Moreover, this project was only one of many city housing projects. The money tentatively allocated to the Faraday Wood project would be available for another housing project. In contrast, when a private developer is prevented from building public housing in a city, no such housing whatever is provided to the city’s residents.
 On the basis of Lindsey v. Normet, supra, and Palmer v. Thompson, 403 U.S. 217, 91 S.Ct. 1940, 29 L.Ed.2d 438 (1971), which held that a municipality could choose not to operate any swimming pools rather than operate them on a desegregated basis, we recently rejected a
claim similar to one that plaintiffs make here. In Acevedo v. Nassau County, 500 F.2d 1078 (1974), we examined Acevedo’s claim in light of the cases cited by plaintiffs in that case and we said:
Appellants argue, however, that once appellees began to plan low income housing for Mitchell Field they could not, consistent with the Fourteenth Amendment, abandon the plan if to do so would have a disproportionate impact on minority groups, unless appellees could show a “compelling state interest” for that abandonment. . . .
All of the cases on which appellants rely involve either the refusal of a governmental body to grant benefits equally to all or the governmental obstruction of private projects beneficial to minority groups or integration. Here appellants seek not to remove governmental obstacles to proposed housing but rather to impose on appellees an affirmative duty to construct housing. This is clearly not required by any provision of the Constitution.
 Acevedo v. Nassau County, supra, at 1081.
 Plaintiffs seek to distinguish Acevedo by noting that there was no private builder or sponsor involved in that case.
This seems irrelevant, especially since it probably only indicates that the Nassau County plans were more tentative than the plans here. In any event, the involvement of AMIH in the Faraday Wood project does not change the fact that the project was primarily a city project. The city initiated it, was intimately involved in its planning, and was going to finance it.

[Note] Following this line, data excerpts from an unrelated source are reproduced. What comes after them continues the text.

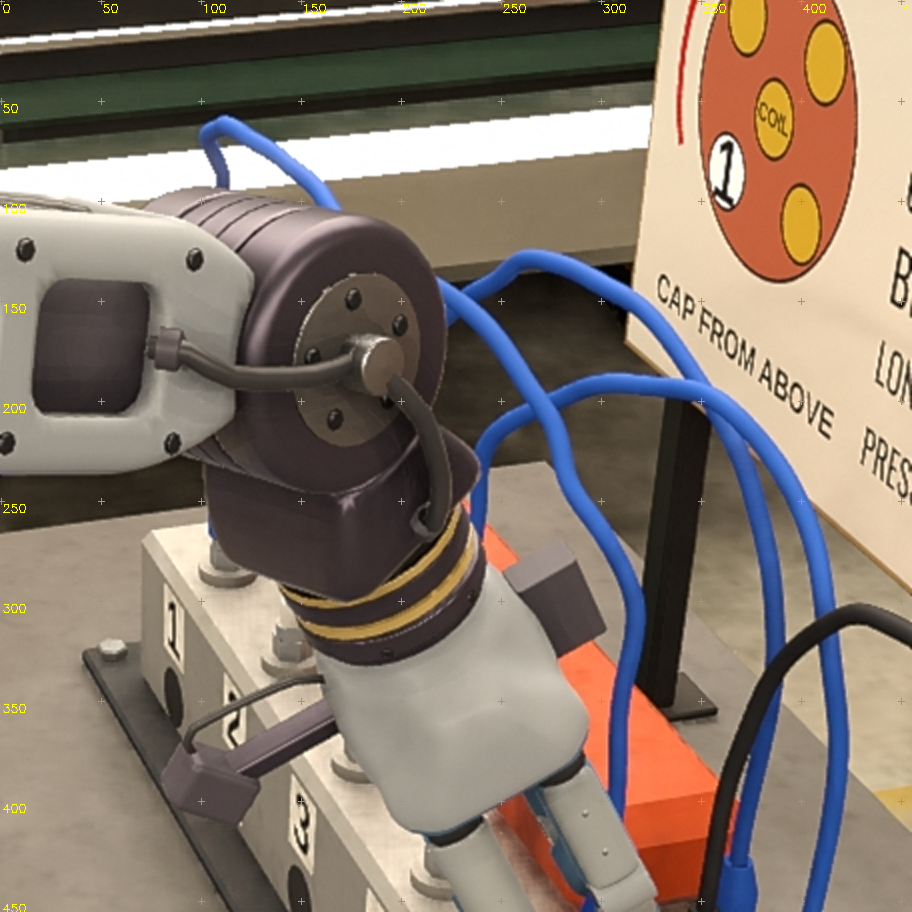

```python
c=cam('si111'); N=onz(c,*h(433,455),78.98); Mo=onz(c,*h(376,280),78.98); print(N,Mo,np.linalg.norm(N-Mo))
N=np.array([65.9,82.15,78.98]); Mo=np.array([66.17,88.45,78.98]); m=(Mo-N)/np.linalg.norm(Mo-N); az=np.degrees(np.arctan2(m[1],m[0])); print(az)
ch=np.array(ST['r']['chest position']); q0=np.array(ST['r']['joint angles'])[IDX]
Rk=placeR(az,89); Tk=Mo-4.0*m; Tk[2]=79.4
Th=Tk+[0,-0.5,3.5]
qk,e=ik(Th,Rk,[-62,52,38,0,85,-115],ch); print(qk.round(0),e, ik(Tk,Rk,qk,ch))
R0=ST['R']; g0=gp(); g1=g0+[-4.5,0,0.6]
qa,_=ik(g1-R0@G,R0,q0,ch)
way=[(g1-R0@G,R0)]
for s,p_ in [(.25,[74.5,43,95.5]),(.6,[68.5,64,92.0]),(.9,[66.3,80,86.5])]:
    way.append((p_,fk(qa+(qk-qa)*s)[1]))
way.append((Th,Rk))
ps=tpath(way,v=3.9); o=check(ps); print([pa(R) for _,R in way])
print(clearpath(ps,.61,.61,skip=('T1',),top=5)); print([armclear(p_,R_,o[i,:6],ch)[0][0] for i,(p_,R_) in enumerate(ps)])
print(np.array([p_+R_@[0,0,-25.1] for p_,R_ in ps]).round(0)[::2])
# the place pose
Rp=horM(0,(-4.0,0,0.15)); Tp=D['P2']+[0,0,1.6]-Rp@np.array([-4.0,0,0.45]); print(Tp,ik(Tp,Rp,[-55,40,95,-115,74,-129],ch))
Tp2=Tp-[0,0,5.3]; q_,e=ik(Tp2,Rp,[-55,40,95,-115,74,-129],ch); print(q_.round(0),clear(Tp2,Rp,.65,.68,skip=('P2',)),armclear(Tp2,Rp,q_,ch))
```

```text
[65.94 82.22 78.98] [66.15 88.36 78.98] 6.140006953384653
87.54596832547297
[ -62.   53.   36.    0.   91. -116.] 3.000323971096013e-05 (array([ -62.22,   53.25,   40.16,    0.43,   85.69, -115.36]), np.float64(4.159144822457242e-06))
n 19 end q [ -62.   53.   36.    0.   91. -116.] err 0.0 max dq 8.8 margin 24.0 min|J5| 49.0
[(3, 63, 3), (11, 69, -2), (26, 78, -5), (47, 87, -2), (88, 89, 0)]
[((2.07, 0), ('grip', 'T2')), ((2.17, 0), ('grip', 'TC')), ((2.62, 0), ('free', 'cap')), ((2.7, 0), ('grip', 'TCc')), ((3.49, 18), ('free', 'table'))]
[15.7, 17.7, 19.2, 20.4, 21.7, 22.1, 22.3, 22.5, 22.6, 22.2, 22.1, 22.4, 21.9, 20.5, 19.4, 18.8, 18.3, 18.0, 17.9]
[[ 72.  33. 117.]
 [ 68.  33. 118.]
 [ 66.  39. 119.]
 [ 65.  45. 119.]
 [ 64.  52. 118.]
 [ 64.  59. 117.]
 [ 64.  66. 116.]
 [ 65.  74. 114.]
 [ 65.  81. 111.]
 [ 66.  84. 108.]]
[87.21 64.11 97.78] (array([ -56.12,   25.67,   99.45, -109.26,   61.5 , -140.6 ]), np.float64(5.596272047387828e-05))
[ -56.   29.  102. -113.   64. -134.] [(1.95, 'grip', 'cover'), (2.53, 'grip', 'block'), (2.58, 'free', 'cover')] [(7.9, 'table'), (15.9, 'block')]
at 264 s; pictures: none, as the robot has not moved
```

 We conclude that there is no fundamental right to a certain quality of housing and that a project concerned primarily with middle-income persons does not deal with a suspect class. Hence the city’s actions need not be justified by a compelling governmental interest. Those actions, in view of community opposition not shown to be racially motivated, more than satisfy the requirement of rationality, even if that be viewed with more than minimal vigor. Cf. note 5 supra. Thus here, as in Acevedo,
there is no constitutional violation.
 Our decision today does not represent a retreat fro Lackawanna. In that case we held that a city cannot take discriminatory action which impedes a private organizations’ efforts to build housing for low-income families. Nor can a city build such housing itself and then operate it in a discriminatory manner. See Otero v. New York City Housing Authority, 484 F.2d 1122
(2d Cir. 1973). We hold today only that a city cannot be compelled to build and finance a specific housing project designated, in part, to aid low-income families or any specified group of its citizens simply because it started to plan such a project. As Justice Douglas said in Berman v. Parker, 348 U.S. 26, 33, 75 S.Ct. 98, 102, 99 L.Ed. 27 (1954): “We do not sit to determine whether a particular housing project is or is not desirable.”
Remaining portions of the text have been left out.